—Sí, sí, tienes razón. Todo lo que dices —Salvador se quedó un segundo cortado por la réplica de Martina, pero lejos de molestarse, se rió aún más.
La apretaba tanto que a ella le faltó el aire; lo empujó con fuerza.
—Suéltame.
—Marti —pareció no oírla—. Estoy feliz. Muy feliz.
—¡Salvador! —ella explotó—. Tengo frío.
¿Frío? A Salvador se le encendieron las alarmas. Despertó al instante; sin soltarla, la cargó hacia adentro.
—¡Oye!
—Las cosas… ¡no hemos levantado las cosas!
—Déjalas.
No estaba para recoger nada: afuera congelaba. Martina era un tesoro; y ahora, llevaba otro.
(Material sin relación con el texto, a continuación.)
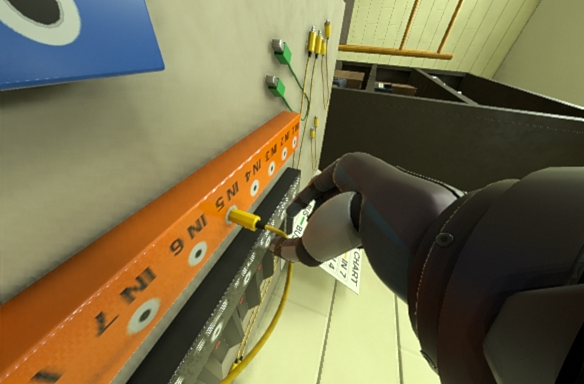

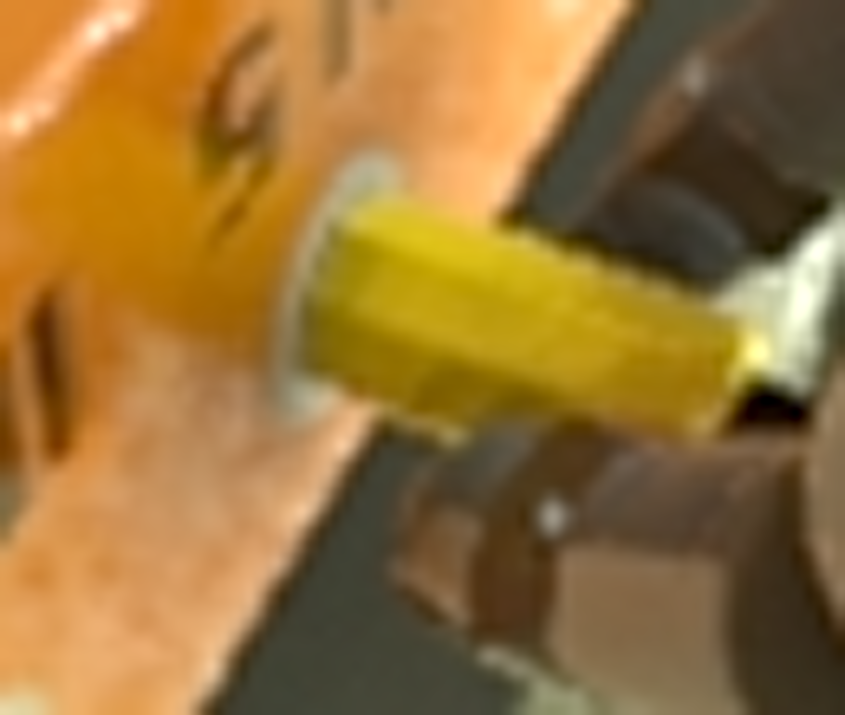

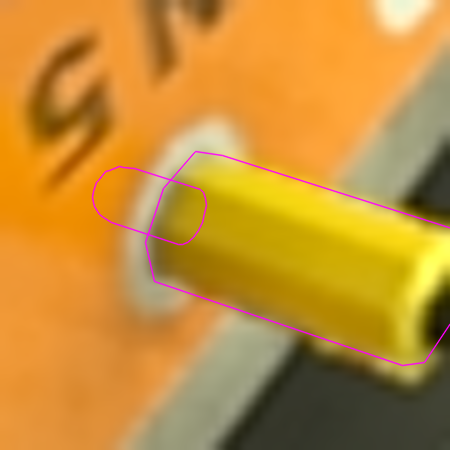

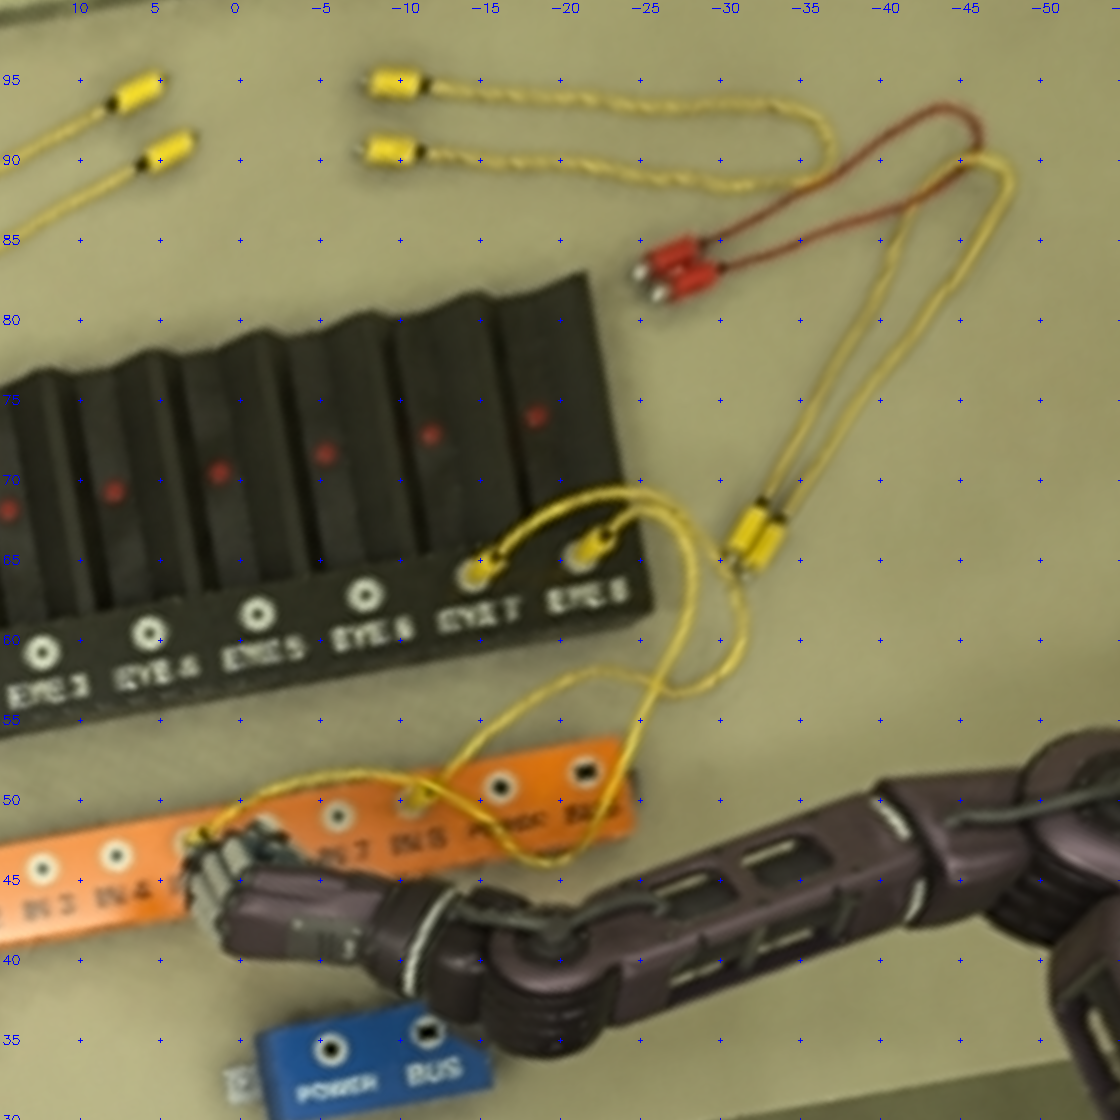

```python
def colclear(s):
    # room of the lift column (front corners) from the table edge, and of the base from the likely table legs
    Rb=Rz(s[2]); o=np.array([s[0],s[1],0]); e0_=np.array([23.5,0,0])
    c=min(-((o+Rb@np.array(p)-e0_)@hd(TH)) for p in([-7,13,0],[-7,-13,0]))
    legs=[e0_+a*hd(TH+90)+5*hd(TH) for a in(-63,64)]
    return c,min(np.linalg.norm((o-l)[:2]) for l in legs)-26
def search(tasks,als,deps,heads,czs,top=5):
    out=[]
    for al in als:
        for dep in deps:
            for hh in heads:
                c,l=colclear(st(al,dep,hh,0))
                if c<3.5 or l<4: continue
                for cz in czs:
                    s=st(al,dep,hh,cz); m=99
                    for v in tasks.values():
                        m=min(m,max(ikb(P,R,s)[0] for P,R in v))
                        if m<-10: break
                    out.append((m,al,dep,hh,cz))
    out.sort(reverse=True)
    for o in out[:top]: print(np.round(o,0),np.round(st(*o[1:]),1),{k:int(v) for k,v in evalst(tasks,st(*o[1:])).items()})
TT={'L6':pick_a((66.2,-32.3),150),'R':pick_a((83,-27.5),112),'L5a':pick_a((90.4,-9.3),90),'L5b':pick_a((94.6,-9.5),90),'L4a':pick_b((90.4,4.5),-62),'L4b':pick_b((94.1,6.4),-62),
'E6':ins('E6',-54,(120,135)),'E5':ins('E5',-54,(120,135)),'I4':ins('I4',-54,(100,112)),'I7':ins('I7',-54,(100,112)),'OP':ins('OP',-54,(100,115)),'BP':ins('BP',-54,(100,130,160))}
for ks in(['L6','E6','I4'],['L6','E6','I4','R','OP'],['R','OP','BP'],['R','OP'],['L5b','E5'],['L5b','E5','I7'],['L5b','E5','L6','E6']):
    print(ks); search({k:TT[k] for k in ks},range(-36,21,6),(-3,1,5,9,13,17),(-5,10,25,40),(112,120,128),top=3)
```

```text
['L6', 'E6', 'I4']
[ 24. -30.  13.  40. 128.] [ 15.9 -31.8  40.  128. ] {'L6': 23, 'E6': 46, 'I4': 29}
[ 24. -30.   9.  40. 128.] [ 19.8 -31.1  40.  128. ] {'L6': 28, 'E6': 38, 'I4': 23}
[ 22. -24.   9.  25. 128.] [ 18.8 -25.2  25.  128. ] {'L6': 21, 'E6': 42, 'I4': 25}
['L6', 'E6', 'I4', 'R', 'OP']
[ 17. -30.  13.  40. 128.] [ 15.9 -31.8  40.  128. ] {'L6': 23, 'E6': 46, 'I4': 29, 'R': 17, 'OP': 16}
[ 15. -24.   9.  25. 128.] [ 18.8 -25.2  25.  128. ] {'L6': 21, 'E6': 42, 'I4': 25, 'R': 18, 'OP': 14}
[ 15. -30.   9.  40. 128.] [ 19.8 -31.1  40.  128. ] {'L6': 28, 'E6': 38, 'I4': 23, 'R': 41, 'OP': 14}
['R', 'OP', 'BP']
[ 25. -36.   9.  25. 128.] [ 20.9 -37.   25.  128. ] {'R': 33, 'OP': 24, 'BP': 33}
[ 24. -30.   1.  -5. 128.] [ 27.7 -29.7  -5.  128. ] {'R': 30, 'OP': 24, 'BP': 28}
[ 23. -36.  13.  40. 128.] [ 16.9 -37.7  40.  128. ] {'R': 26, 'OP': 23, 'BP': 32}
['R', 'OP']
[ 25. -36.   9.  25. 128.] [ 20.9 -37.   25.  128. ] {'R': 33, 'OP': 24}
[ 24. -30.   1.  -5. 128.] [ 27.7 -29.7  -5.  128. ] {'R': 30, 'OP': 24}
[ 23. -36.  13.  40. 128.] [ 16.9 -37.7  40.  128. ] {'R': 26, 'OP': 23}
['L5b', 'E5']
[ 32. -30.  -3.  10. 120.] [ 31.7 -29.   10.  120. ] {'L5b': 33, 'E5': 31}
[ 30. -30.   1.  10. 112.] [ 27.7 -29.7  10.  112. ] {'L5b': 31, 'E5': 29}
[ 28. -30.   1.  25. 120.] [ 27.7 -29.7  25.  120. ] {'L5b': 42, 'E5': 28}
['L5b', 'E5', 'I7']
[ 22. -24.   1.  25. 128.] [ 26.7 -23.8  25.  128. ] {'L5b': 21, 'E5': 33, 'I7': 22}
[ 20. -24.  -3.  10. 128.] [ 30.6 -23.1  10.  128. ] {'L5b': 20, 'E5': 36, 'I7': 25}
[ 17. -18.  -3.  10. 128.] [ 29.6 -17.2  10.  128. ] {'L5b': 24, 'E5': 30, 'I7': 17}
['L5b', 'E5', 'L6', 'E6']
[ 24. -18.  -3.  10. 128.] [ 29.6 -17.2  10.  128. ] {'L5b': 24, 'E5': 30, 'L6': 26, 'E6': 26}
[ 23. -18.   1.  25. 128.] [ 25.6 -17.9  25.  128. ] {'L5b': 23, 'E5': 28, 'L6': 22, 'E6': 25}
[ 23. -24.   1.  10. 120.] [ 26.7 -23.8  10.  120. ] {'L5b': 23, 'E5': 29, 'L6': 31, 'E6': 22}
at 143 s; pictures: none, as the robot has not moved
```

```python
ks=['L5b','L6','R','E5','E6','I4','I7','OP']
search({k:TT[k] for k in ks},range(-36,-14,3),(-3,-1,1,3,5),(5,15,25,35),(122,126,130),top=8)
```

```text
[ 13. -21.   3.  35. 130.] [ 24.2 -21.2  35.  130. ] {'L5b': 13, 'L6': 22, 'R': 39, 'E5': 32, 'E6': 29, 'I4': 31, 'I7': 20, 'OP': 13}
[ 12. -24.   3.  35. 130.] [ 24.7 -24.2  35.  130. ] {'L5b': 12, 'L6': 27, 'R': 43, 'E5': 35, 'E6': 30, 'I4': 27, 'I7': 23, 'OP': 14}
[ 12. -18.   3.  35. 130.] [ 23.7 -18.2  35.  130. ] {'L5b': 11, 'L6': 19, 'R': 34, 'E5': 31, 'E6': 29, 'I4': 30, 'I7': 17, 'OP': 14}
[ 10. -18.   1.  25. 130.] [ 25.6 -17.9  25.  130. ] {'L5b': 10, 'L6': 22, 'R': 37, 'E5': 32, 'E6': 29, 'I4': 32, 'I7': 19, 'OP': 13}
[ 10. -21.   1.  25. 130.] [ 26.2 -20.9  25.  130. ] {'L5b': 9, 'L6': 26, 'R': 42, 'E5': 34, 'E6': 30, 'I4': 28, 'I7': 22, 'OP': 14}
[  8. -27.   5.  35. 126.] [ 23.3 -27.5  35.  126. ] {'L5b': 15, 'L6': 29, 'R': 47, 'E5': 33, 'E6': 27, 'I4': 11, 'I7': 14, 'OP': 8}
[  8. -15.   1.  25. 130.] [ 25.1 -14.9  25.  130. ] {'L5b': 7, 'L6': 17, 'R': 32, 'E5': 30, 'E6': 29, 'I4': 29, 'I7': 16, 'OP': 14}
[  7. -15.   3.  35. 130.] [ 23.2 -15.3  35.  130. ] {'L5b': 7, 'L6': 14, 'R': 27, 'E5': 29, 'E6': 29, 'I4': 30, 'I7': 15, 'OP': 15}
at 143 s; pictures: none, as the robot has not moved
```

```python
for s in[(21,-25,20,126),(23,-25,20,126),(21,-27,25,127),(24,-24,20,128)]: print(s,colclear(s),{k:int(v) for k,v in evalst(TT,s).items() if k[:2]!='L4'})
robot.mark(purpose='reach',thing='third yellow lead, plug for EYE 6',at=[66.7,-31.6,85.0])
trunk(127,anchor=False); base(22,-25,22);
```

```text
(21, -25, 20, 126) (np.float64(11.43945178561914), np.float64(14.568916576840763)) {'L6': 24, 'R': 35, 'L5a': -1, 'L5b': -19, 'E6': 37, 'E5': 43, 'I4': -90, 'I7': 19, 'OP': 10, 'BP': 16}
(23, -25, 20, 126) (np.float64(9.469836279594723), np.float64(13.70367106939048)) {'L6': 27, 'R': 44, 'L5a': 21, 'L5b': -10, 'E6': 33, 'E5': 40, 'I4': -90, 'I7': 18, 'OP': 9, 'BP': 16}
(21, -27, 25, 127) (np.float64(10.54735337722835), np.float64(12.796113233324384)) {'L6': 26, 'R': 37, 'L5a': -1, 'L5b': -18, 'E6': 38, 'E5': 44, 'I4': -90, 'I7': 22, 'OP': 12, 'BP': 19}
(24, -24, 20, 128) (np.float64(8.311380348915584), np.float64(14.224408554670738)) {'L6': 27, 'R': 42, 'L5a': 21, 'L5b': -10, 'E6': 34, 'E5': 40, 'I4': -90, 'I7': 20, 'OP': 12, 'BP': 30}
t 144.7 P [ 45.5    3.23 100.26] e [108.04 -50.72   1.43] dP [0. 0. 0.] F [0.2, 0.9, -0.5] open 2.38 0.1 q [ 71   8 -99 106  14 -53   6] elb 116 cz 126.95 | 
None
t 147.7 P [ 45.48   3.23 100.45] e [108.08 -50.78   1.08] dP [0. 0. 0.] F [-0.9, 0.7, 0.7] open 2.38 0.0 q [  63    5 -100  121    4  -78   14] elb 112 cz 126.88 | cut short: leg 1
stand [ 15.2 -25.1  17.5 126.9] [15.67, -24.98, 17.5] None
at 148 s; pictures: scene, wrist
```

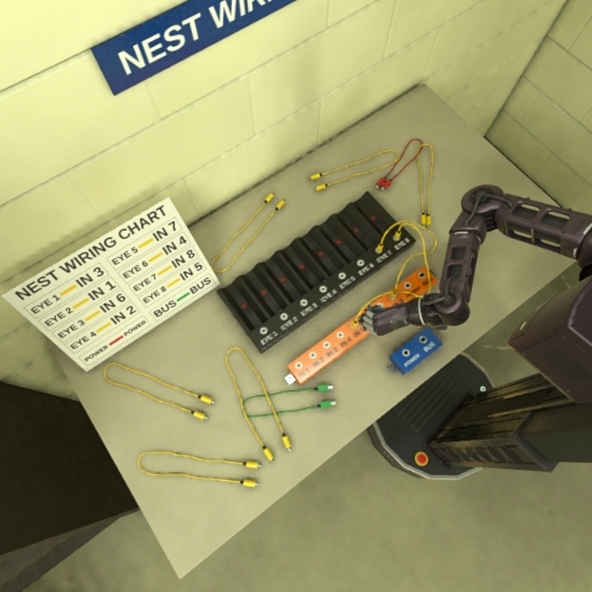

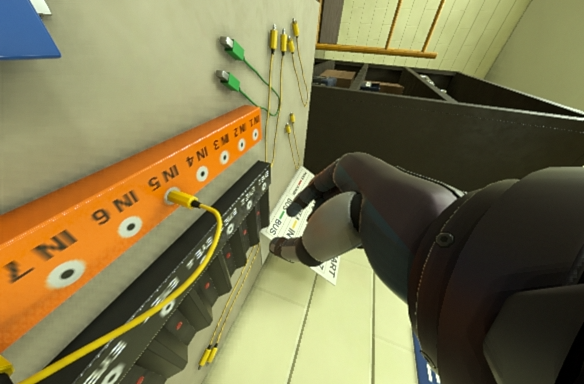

En la sala la luz estaba encendida, pero Luciana no estaba. Salvador dejó a Martina en el sofá y tocó la tapicería de cuero; frunció el ceño.
—¿El cuero no será frío?
Sin esperar respuesta, volvió a alzarla, tiró una manta sobre el asiento y entonces la sentó de nuevo.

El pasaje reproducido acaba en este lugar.